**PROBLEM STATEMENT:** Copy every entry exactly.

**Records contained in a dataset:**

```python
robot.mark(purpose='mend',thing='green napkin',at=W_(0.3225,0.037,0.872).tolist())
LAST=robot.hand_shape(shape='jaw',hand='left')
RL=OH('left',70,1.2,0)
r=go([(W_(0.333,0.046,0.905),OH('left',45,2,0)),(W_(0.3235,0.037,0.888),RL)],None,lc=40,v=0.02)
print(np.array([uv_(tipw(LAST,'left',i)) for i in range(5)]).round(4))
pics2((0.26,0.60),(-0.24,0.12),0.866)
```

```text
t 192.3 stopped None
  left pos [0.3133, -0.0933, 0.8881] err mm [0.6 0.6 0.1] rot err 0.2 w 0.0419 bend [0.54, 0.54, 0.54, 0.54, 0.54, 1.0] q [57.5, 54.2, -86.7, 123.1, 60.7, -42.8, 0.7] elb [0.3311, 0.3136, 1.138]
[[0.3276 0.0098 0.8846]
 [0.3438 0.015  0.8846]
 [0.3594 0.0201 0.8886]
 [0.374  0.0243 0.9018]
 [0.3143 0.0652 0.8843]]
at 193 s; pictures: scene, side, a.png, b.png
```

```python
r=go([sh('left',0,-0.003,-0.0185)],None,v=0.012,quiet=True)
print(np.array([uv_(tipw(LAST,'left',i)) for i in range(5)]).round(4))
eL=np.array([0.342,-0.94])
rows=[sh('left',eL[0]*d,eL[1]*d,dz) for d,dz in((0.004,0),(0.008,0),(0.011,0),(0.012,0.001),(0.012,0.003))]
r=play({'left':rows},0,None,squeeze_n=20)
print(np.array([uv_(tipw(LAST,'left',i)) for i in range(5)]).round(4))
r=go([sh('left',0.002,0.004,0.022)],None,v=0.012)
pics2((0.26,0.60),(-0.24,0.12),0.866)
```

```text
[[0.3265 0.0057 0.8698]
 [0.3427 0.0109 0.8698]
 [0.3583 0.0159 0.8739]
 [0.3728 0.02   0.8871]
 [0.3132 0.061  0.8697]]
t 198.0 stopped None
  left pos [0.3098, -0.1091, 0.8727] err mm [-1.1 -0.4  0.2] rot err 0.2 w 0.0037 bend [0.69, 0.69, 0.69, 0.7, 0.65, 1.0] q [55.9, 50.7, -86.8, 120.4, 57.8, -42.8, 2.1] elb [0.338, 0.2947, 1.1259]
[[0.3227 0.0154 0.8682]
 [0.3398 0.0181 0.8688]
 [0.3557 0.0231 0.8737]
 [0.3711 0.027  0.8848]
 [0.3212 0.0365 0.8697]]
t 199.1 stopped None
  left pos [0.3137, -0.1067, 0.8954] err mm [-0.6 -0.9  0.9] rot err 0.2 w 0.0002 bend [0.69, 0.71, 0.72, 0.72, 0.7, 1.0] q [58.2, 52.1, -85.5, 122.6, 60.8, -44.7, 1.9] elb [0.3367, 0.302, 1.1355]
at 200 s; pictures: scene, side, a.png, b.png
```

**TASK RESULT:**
```python
robot.mark(purpose='mend',thing='green napkin',at=W_(0.3225,0.037,0.872).tolist())
LAST=robot.hand_shape(shape='jaw',hand='left')
RL=OH('left',70,1.2,0)
r=go([(W_(0.333,0.046,0.905),OH('left',45,2,0)),(W_(0.3235,0.037,0.888),RL)],None,lc=40,v=0.02)
print(np.array([uv_(tipw(LAST,'left',i)) for i in range(5)]).round(4))
pics2((0.26,0.60),(-0.24,0.12),0.866)
```

```text
t 192.3 stopped None
  left pos [0.3133, -0.0933, 0.8881] err mm [0.6 0.6 0.1] rot err 0.2 w 0.0419 bend [0.54, 0.54, 0.54, 0.54, 0.54, 1.0] q [57.5, 54.2, -86.7, 123.1, 60.7, -42.8, 0.7] elb [0.3311, 0.3136, 1.138]
[[0.3276 0.0098 0.8846]
 [0.3438 0.015  0.8846]
 [0.3594 0.0201 0.8886]
 [0.374  0.0243 0.9018]
 [0.3143 0.0652 0.8843]]
at 193 s; pictures: scene, side, a.png, b.png
```

```python
r=go([sh('left',0,-0.003,-0.0185)],None,v=0.012,quiet=True)
print(np.array([uv_(tipw(LAST,'left',i)) for i in range(5)]).round(4))
eL=np.array([0.342,-0.94])
rows=[sh('left',eL[0]*d,eL[1]*d,dz) for d,dz in((0.004,0),(0.008,0),(0.011,0),(0.012,0.001),(0.012,0.003))]
r=play({'left':rows},0,None,squeeze_n=20)
print(np.array([uv_(tipw(LAST,'left',i)) for i in range(5)]).round(4))
r=go([sh('left',0.002,0.004,0.022)],None,v=0.012)
pics2((0.26,0.60),(-0.24,0.12),0.866)
```

```text
[[0.3265 0.0057 0.8698]
 [0.3427 0.0109 0.8698]
 [0.3583 0.0159 0.8739]
 [0.3728 0.02   0.8871]
 [0.3132 0.061  0.8697]]
t 198.0 stopped None
  left pos [0.3098, -0.1091, 0.8727] err mm [-1.1 -0.4  0.2] rot err 0.2 w 0.0037 bend [0.69, 0.69, 0.69, 0.7, 0.65, 1.0] q [55.9, 50.7, -86.8, 120.4, 57.8, -42.8, 2.1] elb [0.338, 0.2947, 1.1259]
[[0.3227 0.0154 0.8682]
 [0.3398 0.0181 0.8688]
 [0.3557 0.0231 0.8737]
 [0.3711 0.027  0.8848]
 [0.3212 0.0365 0.8697]]
t 199.1 stopped None
  left pos [0.3137, -0.1067, 0.8954] err mm [-0.6 -0.9  0.9] rot err 0.2 w 0.0002 bend [0.69, 0.71, 0.72, 0.72, 0.7, 1.0] q [58.2, 52.1, -85.5, 122.6, 60.8, -44.7, 1.9] elb [0.3367, 0.302, 1.1355]
at 200 s; pictures: scene, side, a.png, b.png
```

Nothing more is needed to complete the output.